Je trouvais que le son était un bon média pour capter le(s) discours autour de l’itinérance. J’avais dans l’idée de présenter (pour opposer) des bribes de ces discours, que je considère divisés en deux orientations principales : les discours axés sur le bien-fondé de l’exclusion (en se servant souvent du « risque » que posent les itinérants) et ceux qui, au contraire, se veulent inclusifs et sensibles.
Je me suis cependant rapidement buté à une difficulté : j’ai trouvé très peu de traces de cette première orientation sur Internet. Lorsqu’on tape des mots-clés liés à l’itinérance sur YouTube, par exemple, la quasi-totalité des vidéos sont soit des présentations d’initiatives d’aide aux sans-abris ou des reportages sur les rudes conditions de l’itinérance.
Si je ne trouve pas de traces d’un discours stigmatisant sur les itinérants – alors qu’on est supposé trouver de tout sur la toile – dois-je en arriver à la conclusion qu’un tel discours n’existe à peu près pas? Je me rappelle pourtant ces quelques recrues de mon équipe des Gee-Gees qui, en début de session, m’affirmaient avec dédain être surpris de voir tous ces « f***in’ crackheads » près de l’Université et du Marché By. (J’aurais pu leur demander de me reparler de leurs impressions pour m’en servir pour ce billet, mais zone rouge oblige…)
J’en arrive à la conclusion que le premier discours que j’essayais de capter s’insère plus largement dans une attitude face à l’itinérance et n’en est que le reflet - parfois subtile. D’une part, on essaie de normaliser son existence, sans réellement l’accepter. Un peu comme le dégât qu’on veut balayer sous le tapis. D’autre part, quand on en voit encore les traces, c’est l’itinérant qui pose un problème, pas l’itinérance. C’est lui qui prend toute la place, qui est sale, qui nous dérange dans la rue, qui nous fait peur.
Le second discours aborde l’itinérance différemment. En considérant « l’itinérant » d’abord et avant tout selon sa qualité d’humain, il met l’accent sur le besoin de reconstruire ces liens, vitaux, desquels cet être a été privé. Le caractère problématique de la situation devient dès lors le phénomène en soi, pas les gens qui en sont touchés.
Le premier extrait sonore consiste en la lecture d’une citation de Michel Dallaire qui essaie de justifier sa conception de bancs « anti-sans-abris » qui comportent des accoudoirs au milieu, de façon à empêcher qu’on (qu’« ils »?) dorme dessus.
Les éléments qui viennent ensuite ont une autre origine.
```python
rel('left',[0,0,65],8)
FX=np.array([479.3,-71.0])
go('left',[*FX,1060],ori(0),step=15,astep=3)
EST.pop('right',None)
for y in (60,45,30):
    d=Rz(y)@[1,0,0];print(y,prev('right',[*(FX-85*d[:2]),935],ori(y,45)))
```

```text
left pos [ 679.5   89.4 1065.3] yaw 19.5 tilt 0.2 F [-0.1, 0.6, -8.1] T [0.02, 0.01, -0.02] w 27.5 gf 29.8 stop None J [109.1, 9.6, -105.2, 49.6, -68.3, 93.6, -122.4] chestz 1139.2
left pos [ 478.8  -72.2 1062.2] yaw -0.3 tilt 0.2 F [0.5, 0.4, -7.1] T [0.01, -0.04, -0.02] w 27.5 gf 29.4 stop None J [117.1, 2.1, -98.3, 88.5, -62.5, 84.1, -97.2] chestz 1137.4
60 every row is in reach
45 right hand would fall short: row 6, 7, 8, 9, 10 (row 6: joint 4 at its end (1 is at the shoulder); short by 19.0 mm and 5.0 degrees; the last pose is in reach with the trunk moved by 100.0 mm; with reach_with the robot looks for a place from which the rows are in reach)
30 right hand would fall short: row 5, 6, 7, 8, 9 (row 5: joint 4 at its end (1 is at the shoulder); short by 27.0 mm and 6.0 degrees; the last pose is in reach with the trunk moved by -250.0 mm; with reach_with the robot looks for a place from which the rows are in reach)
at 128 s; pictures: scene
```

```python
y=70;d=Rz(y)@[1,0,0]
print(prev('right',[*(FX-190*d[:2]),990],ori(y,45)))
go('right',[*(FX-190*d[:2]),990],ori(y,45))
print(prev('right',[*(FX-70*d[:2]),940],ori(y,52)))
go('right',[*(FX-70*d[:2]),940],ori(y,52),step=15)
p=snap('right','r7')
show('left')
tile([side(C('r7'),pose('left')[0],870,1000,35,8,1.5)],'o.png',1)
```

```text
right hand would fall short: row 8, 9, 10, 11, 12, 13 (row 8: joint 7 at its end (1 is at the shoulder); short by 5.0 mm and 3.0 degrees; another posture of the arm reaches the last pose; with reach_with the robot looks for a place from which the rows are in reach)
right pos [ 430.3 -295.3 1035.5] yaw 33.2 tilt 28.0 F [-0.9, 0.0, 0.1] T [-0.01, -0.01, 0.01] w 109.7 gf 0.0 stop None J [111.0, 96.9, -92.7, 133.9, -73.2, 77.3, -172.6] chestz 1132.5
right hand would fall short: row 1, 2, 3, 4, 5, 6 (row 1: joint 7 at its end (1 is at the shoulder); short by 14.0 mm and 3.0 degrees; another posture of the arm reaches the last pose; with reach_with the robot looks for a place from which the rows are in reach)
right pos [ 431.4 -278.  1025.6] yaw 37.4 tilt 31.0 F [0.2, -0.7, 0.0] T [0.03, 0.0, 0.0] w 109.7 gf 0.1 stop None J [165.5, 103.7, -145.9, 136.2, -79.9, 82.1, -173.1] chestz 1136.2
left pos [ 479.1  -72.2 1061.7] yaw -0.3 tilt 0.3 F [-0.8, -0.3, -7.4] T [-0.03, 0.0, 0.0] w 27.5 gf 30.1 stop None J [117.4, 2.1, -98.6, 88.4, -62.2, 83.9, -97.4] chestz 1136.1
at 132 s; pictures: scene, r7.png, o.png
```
Le second est le témoignage d’Hervé, un homme itinérant, dans une vidéo de l’organisme Entourage, dont l’objectif est la création de liens entre les « sans-abris » et les « avec-abris » en France. Ces deux extraits vocaux sont séparés par un « scratch », son souvent utilisé par les DJs hip-hop pour, entre autres, marquer le passage entre deux chansons distinctes.